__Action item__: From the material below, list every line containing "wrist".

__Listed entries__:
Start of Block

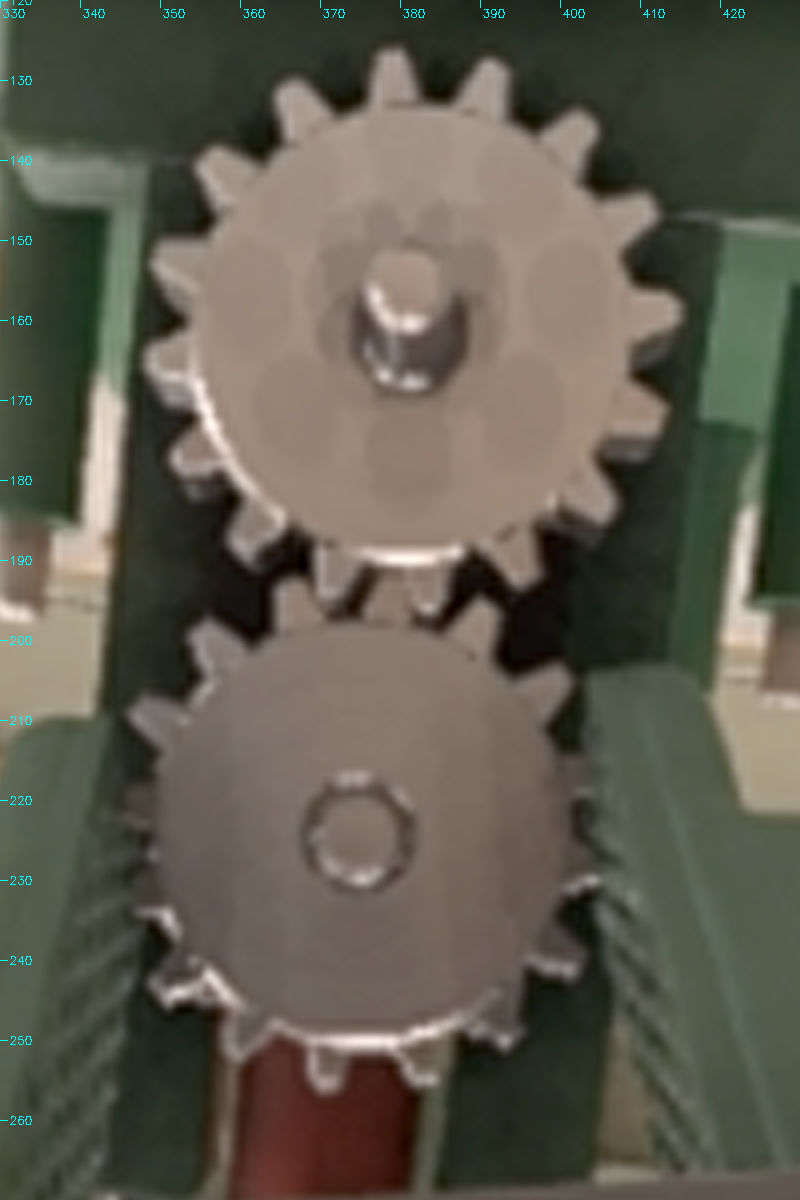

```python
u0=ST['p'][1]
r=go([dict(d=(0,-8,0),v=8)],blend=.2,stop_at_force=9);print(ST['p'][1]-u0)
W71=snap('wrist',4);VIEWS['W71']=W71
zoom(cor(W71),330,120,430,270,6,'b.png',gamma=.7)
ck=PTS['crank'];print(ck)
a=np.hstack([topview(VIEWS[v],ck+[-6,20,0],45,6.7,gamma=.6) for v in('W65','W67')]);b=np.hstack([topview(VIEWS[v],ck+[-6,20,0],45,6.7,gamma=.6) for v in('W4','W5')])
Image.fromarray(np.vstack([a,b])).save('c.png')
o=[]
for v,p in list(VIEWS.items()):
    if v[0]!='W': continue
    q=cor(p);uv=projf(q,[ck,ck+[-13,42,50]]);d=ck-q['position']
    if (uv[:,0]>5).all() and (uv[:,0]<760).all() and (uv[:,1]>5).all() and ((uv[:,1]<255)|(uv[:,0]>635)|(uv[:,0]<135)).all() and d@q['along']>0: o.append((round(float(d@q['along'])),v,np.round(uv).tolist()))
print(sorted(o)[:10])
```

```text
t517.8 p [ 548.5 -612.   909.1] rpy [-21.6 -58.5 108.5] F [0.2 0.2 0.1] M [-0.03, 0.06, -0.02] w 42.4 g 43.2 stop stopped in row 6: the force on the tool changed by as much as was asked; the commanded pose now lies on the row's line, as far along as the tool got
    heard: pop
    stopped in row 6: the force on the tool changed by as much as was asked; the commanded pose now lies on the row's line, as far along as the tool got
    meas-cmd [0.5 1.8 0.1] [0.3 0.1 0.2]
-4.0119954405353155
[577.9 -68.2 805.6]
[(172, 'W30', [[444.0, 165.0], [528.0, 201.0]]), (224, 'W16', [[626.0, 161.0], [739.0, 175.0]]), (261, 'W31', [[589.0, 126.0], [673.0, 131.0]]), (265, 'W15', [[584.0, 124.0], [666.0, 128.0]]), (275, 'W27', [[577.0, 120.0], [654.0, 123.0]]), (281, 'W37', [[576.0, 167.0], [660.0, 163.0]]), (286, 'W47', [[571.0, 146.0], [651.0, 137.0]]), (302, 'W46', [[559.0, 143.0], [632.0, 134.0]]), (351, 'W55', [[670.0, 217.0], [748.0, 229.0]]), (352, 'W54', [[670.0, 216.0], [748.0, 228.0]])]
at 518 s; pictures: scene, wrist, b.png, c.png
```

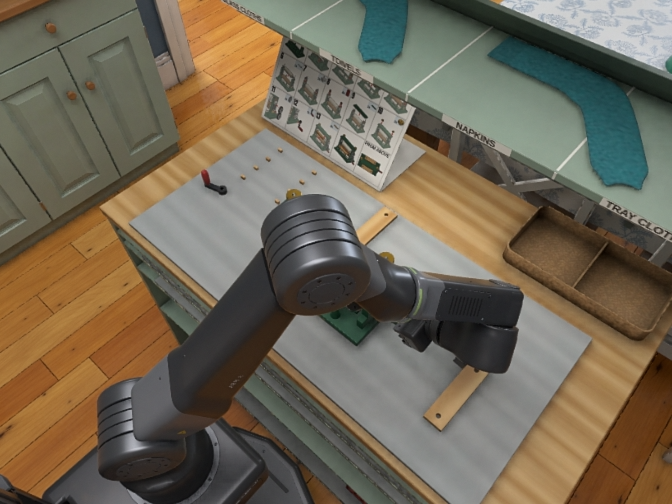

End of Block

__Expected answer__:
W71=snap('wrist',4);VIEWS['W71']=W71
at 518 s; pictures: scene, wrist, b.png, c.png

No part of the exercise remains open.